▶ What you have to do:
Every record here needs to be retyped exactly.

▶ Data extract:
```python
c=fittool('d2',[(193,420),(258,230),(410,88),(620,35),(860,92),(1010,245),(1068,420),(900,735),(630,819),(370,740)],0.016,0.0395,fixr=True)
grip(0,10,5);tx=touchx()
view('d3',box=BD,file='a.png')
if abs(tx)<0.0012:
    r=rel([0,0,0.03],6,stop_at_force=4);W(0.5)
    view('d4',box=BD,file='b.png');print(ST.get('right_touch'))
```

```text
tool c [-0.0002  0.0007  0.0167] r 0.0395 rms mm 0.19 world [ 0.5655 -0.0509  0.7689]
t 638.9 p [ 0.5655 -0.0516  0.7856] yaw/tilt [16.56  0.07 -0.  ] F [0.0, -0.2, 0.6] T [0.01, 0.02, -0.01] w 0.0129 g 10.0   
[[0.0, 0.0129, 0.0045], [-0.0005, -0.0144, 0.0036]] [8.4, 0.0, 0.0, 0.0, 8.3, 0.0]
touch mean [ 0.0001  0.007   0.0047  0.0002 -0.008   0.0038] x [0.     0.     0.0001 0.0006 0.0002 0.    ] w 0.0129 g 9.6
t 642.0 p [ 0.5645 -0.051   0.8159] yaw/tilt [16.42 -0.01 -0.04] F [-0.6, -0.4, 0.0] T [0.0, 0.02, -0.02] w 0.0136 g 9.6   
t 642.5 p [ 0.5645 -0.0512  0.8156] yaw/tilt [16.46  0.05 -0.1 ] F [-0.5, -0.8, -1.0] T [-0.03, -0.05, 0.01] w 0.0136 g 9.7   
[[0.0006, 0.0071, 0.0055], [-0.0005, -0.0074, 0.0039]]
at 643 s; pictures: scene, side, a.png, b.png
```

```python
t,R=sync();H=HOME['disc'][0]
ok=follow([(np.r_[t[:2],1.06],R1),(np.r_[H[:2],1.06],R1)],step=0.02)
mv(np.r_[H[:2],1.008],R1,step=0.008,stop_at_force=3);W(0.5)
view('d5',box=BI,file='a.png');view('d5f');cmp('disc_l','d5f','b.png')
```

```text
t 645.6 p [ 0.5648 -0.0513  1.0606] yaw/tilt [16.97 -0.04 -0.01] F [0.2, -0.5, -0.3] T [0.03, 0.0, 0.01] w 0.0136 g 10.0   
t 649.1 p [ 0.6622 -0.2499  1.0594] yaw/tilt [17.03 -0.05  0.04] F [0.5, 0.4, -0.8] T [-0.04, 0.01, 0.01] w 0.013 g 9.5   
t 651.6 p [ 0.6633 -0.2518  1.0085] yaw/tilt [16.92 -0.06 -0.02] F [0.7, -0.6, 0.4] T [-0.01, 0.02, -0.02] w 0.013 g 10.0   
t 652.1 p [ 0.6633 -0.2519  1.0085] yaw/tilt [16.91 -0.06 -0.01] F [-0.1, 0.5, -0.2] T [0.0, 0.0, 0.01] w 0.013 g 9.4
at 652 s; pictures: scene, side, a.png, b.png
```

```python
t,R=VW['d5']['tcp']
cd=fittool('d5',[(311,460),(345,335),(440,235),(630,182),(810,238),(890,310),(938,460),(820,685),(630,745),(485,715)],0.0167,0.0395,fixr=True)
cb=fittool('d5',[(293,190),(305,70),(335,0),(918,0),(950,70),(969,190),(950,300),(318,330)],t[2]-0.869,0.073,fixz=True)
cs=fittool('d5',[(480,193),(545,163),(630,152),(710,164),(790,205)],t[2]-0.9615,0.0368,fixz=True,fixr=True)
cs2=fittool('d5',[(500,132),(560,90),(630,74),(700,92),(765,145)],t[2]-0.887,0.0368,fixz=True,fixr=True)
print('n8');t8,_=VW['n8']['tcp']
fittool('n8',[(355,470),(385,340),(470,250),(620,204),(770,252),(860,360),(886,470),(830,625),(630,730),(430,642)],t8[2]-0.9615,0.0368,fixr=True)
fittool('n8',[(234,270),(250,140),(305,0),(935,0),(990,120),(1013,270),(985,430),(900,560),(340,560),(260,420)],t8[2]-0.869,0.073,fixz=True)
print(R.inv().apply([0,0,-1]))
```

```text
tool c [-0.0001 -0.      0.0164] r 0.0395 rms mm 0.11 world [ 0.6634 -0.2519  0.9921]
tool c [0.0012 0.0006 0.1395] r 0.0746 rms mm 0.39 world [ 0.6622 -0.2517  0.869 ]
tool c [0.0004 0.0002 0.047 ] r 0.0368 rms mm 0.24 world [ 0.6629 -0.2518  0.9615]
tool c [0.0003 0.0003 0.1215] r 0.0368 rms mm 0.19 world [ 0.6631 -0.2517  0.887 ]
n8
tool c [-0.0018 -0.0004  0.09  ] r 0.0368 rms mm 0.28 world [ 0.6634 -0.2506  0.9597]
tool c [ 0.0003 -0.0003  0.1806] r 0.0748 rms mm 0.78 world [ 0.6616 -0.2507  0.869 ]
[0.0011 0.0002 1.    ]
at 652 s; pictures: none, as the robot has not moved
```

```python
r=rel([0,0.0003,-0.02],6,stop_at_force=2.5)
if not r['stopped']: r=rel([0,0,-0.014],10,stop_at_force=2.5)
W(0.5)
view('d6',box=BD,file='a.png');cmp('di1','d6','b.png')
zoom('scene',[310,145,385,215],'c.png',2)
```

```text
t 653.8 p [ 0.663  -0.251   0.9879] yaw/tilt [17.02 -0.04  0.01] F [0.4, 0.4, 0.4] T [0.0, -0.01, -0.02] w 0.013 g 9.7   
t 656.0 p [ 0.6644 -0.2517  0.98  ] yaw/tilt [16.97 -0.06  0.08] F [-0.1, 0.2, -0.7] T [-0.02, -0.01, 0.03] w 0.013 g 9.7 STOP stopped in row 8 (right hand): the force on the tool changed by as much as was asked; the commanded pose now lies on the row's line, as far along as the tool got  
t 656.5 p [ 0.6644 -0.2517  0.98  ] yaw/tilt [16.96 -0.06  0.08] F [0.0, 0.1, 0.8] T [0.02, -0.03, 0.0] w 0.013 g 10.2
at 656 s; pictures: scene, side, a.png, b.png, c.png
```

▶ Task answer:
```python
c=fittool('d2',[(193,420),(258,230),(410,88),(620,35),(860,92),(1010,245),(1068,420),(900,735),(630,819),(370,740)],0.016,0.0395,fixr=True)
grip(0,10,5);tx=touchx()
view('d3',box=BD,file='a.png')
if abs(tx)<0.0012:
    r=rel([0,0,0.03],6,stop_at_force=4);W(0.5)
    view('d4',box=BD,file='b.png');print(ST.get('right_touch'))
```

```text
tool c [-0.0002  0.0007  0.0167] r 0.0395 rms mm 0.19 world [ 0.5655 -0.0509  0.7689]
t 638.9 p [ 0.5655 -0.0516  0.7856] yaw/tilt [16.56  0.07 -0.  ] F [0.0, -0.2, 0.6] T [0.01, 0.02, -0.01] w 0.0129 g 10.0   
[[0.0, 0.0129, 0.0045], [-0.0005, -0.0144, 0.0036]] [8.4, 0.0, 0.0, 0.0, 8.3, 0.0]
touch mean [ 0.0001  0.007   0.0047  0.0002 -0.008   0.0038] x [0.     0.     0.0001 0.0006 0.0002 0.    ] w 0.0129 g 9.6
t 642.0 p [ 0.5645 -0.051   0.8159] yaw/tilt [16.42 -0.01 -0.04] F [-0.6, -0.4, 0.0] T [0.0, 0.02, -0.02] w 0.0136 g 9.6   
t 642.5 p [ 0.5645 -0.0512  0.8156] yaw/tilt [16.46  0.05 -0.1 ] F [-0.5, -0.8, -1.0] T [-0.03, -0.05, 0.01] w 0.0136 g 9.7   
[[0.0006, 0.0071, 0.0055], [-0.0005, -0.0074, 0.0039]]
at 643 s; pictures: scene, side, a.png, b.png
```

```python
t,R=sync();H=HOME['disc'][0]
ok=follow([(np.r_[t[:2],1.06],R1),(np.r_[H[:2],1.06],R1)],step=0.02)
mv(np.r_[H[:2],1.008],R1,step=0.008,stop_at_force=3);W(0.5)
view('d5',box=BI,file='a.png');view('d5f');cmp('disc_l','d5f','b.png')
```

```text
t 645.6 p [ 0.5648 -0.0513  1.0606] yaw/tilt [16.97 -0.04 -0.01] F [0.2, -0.5, -0.3] T [0.03, 0.0, 0.01] w 0.0136 g 10.0   
t 649.1 p [ 0.6622 -0.2499  1.0594] yaw/tilt [17.03 -0.05  0.04] F [0.5, 0.4, -0.8] T [-0.04, 0.01, 0.01] w 0.013 g 9.5   
t 651.6 p [ 0.6633 -0.2518  1.0085] yaw/tilt [16.92 -0.06 -0.02] F [0.7, -0.6, 0.4] T [-0.01, 0.02, -0.02] w 0.013 g 10.0   
t 652.1 p [ 0.6633 -0.2519  1.0085] yaw/tilt [16.91 -0.06 -0.01] F [-0.1, 0.5, -0.2] T [0.0, 0.0, 0.01] w 0.013 g 9.4
at 652 s; pictures: scene, side, a.png, b.png
```

```python
t,R=VW['d5']['tcp']
cd=fittool('d5',[(311,460),(345,335),(440,235),(630,182),(810,238),(890,310),(938,460),(820,685),(630,745),(485,715)],0.0167,0.0395,fixr=True)
cb=fittool('d5',[(293,190),(305,70),(335,0),(918,0),(950,70),(969,190),(950,300),(318,330)],t[2]-0.869,0.073,fixz=True)
cs=fittool('d5',[(480,193),(545,163),(630,152),(710,164),(790,205)],t[2]-0.9615,0.0368,fixz=True,fixr=True)
cs2=fittool('d5',[(500,132),(560,90),(630,74),(700,92),(765,145)],t[2]-0.887,0.0368,fixz=True,fixr=True)
print('n8');t8,_=VW['n8']['tcp']
fittool('n8',[(355,470),(385,340),(470,250),(620,204),(770,252),(860,360),(886,470),(830,625),(630,730),(430,642)],t8[2]-0.9615,0.0368,fixr=True)
fittool('n8',[(234,270),(250,140),(305,0),(935,0),(990,120),(1013,270),(985,430),(900,560),(340,560),(260,420)],t8[2]-0.869,0.073,fixz=True)
print(R.inv().apply([0,0,-1]))
```

```text
tool c [-0.0001 -0.      0.0164] r 0.0395 rms mm 0.11 world [ 0.6634 -0.2519  0.9921]
tool c [0.0012 0.0006 0.1395] r 0.0746 rms mm 0.39 world [ 0.6622 -0.2517  0.869 ]
tool c [0.0004 0.0002 0.047 ] r 0.0368 rms mm 0.24 world [ 0.6629 -0.2518  0.9615]
tool c [0.0003 0.0003 0.1215] r 0.0368 rms mm 0.19 world [ 0.6631 -0.2517  0.887 ]
n8
tool c [-0.0018 -0.0004  0.09  ] r 0.0368 rms mm 0.28 world [ 0.6634 -0.2506  0.9597]
tool c [ 0.0003 -0.0003  0.1806] r 0.0748 rms mm 0.78 world [ 0.6616 -0.2507  0.869 ]
[0.0011 0.0002 1.    ]
at 652 s; pictures: none, as the robot has not moved
```

```python
r=rel([0,0.0003,-0.02],6,stop_at_force=2.5)
if not r['stopped']: r=rel([0,0,-0.014],10,stop_at_force=2.5)
W(0.5)
view('d6',box=BD,file='a.png');cmp('di1','d6','b.png')
zoom('scene',[310,145,385,215],'c.png',2)
```

```text
t 653.8 p [ 0.663  -0.251   0.9879] yaw/tilt [17.02 -0.04  0.01] F [0.4, 0.4, 0.4] T [0.0, -0.01, -0.02] w 0.013 g 9.7   
t 656.0 p [ 0.6644 -0.2517  0.98  ] yaw/tilt [16.97 -0.06  0.08] F [-0.1, 0.2, -0.7] T [-0.02, -0.01, 0.03] w 0.013 g 9.7 STOP stopped in row 8 (right hand): the force on the tool changed by as much as was asked; the commanded pose now lies on the row's line, as far along as the tool got  
t 656.5 p [ 0.6644 -0.2517  0.98  ] yaw/tilt [16.96 -0.06  0.08] F [0.0, 0.1, 0.8] T [0.02, -0.03, 0.0] w 0.013 g 10.2
at 656 s; pictures: scene, side, a.png, b.png, c.png
```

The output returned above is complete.